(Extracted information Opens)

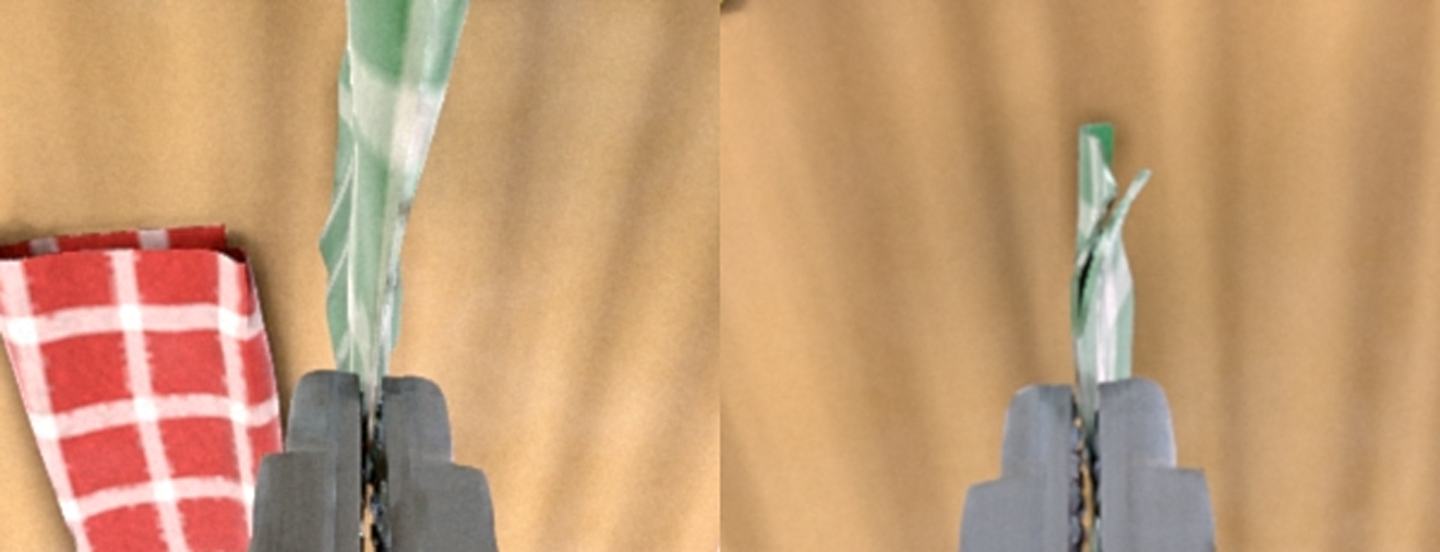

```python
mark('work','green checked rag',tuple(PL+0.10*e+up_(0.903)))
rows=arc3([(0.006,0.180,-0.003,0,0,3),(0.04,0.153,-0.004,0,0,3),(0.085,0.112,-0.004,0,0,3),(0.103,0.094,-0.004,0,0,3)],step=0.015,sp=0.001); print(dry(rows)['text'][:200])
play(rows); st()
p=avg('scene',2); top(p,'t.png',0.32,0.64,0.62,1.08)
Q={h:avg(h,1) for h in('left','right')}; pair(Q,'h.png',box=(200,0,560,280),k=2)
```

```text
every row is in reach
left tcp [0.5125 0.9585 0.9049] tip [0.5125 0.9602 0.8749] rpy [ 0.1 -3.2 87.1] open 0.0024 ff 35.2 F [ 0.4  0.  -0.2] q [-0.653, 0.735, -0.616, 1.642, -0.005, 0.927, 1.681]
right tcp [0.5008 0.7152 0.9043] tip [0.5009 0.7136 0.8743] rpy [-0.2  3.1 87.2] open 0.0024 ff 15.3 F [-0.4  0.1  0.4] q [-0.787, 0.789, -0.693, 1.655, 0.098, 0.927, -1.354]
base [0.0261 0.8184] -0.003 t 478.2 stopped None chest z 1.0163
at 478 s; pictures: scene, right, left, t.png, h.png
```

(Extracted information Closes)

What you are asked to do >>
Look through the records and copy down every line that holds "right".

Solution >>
Q={h:avg(h,1) for h in('left','right')}; pair(Q,'h.png',box=(200,0,560,280),k=2)
right tcp [0.5008 0.7152 0.9043] tip [0.5009 0.7136 0.8743] rpy [-0.2  3.1 87.2] open 0.0024 ff 15.3 F [-0.4  0.1  0.4] q [-0.787, 0.789, -0.693, 1.655, 0.098, 0.927, -1.354]
at 478 s; pictures: scene, right, left, t.png, h.png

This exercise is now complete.